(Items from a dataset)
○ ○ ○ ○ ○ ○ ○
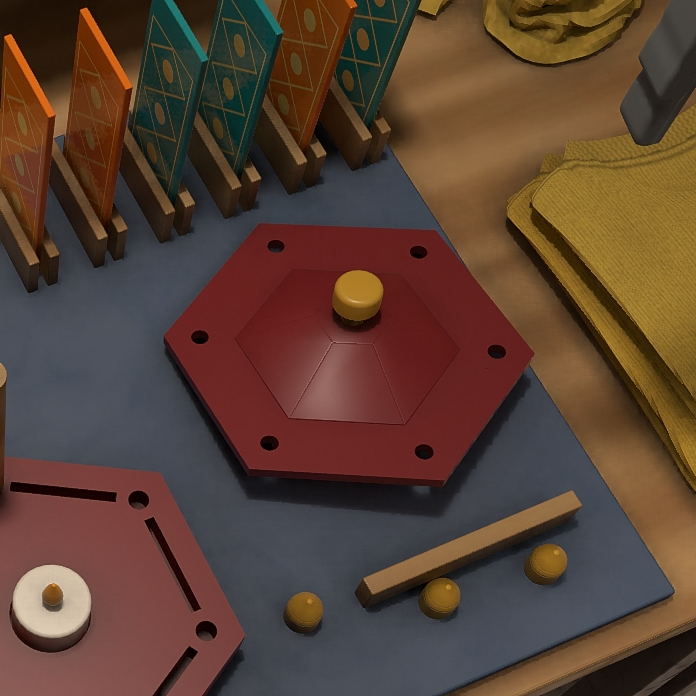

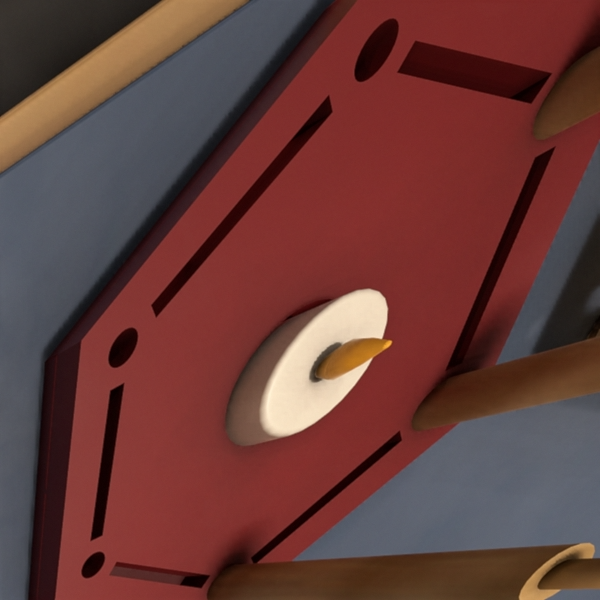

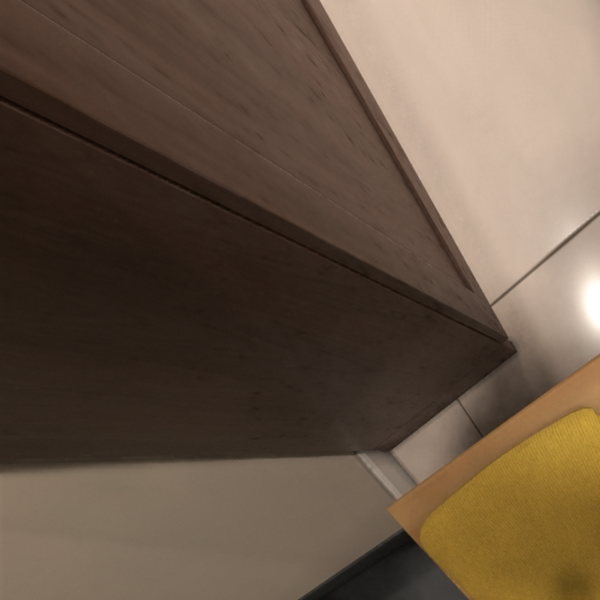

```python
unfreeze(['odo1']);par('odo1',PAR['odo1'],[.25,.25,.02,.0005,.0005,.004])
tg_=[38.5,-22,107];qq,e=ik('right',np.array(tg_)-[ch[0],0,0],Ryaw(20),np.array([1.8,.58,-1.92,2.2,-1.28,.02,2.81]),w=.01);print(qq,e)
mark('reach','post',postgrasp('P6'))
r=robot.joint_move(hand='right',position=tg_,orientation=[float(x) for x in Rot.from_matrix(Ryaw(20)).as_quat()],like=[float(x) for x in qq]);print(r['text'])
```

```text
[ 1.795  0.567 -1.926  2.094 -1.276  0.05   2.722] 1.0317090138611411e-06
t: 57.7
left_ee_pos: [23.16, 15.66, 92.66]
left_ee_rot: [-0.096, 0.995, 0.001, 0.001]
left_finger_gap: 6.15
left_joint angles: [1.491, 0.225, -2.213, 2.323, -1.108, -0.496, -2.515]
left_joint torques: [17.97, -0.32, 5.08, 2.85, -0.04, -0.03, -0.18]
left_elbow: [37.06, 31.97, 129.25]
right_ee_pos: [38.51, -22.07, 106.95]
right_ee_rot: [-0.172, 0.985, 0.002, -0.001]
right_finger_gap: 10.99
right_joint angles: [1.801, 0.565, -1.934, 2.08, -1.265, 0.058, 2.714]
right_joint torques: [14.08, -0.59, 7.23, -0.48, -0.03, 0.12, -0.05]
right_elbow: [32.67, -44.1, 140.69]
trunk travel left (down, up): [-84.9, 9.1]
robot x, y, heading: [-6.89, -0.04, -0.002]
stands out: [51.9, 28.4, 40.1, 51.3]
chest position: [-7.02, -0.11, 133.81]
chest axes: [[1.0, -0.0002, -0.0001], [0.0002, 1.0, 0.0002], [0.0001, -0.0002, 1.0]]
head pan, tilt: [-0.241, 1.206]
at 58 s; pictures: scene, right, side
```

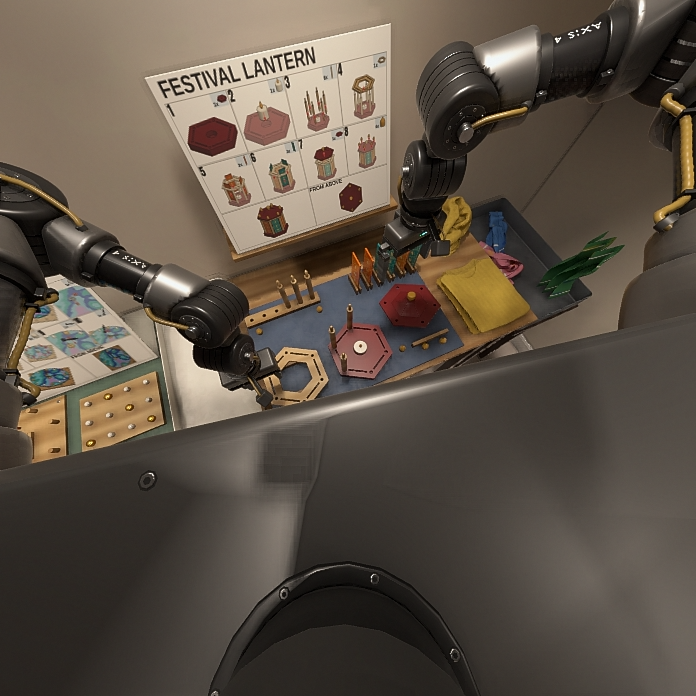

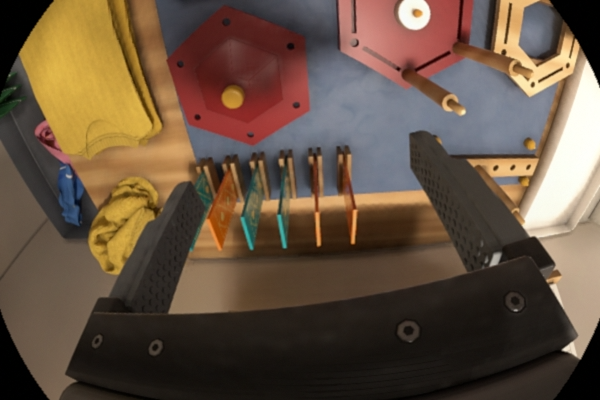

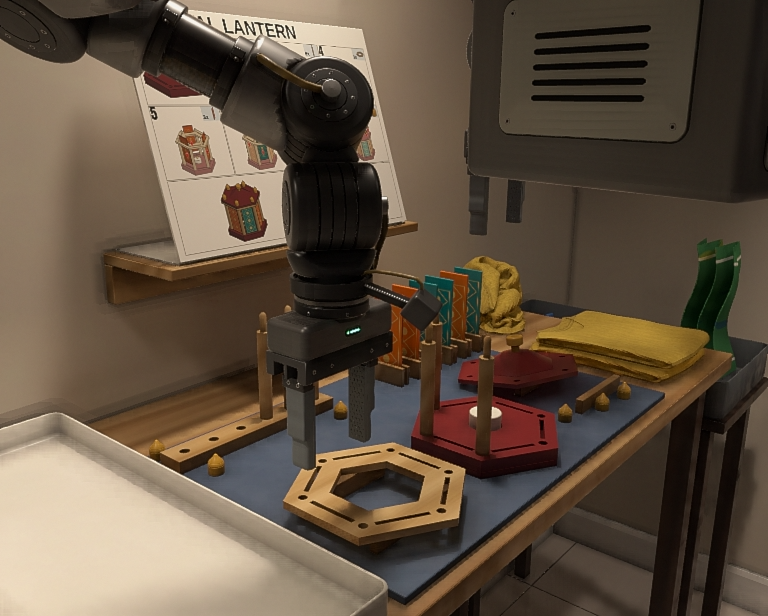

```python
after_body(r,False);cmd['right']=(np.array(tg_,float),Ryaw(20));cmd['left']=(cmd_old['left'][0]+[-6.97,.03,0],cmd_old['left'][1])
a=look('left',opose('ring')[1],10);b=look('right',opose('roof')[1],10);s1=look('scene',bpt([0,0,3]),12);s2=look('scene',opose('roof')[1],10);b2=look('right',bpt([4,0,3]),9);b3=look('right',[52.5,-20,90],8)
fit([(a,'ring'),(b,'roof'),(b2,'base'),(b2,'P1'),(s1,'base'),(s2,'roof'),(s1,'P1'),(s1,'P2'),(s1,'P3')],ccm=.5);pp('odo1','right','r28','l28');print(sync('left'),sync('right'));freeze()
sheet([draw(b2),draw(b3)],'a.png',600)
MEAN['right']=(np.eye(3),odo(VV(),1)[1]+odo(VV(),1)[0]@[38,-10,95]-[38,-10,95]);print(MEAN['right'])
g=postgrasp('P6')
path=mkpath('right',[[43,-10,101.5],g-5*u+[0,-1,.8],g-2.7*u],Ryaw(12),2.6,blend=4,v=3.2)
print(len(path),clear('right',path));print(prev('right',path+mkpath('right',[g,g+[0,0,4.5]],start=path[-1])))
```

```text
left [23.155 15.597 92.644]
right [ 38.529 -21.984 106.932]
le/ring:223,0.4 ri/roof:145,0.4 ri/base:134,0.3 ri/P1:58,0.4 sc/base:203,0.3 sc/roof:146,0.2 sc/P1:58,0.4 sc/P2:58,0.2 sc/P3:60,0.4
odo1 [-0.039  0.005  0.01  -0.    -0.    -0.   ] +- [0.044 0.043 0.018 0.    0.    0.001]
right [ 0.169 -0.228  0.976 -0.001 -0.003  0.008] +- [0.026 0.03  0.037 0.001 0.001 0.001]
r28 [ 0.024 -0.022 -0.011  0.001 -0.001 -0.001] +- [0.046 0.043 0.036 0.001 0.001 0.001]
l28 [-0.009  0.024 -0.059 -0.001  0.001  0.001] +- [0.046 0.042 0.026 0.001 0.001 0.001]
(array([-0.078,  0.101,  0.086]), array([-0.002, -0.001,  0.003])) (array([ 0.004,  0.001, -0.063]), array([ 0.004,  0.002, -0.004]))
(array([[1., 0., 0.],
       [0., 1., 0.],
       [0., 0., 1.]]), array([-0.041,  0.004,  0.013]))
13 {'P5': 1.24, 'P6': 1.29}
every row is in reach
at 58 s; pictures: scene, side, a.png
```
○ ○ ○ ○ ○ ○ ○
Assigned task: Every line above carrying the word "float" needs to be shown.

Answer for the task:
r=robot.joint_move(hand='right',position=tg_,orientation=[float(x) for x in Rot.from_matrix(Ryaw(20)).as_quat()],like=[float(x) for x in qq]);print(r['text'])
after_body(r,False);cmd['right']=(np.array(tg_,float),Ryaw(20));cmd['left']=(cmd_old['left'][0]+[-6.97,.03,0],cmd_old['left'][1])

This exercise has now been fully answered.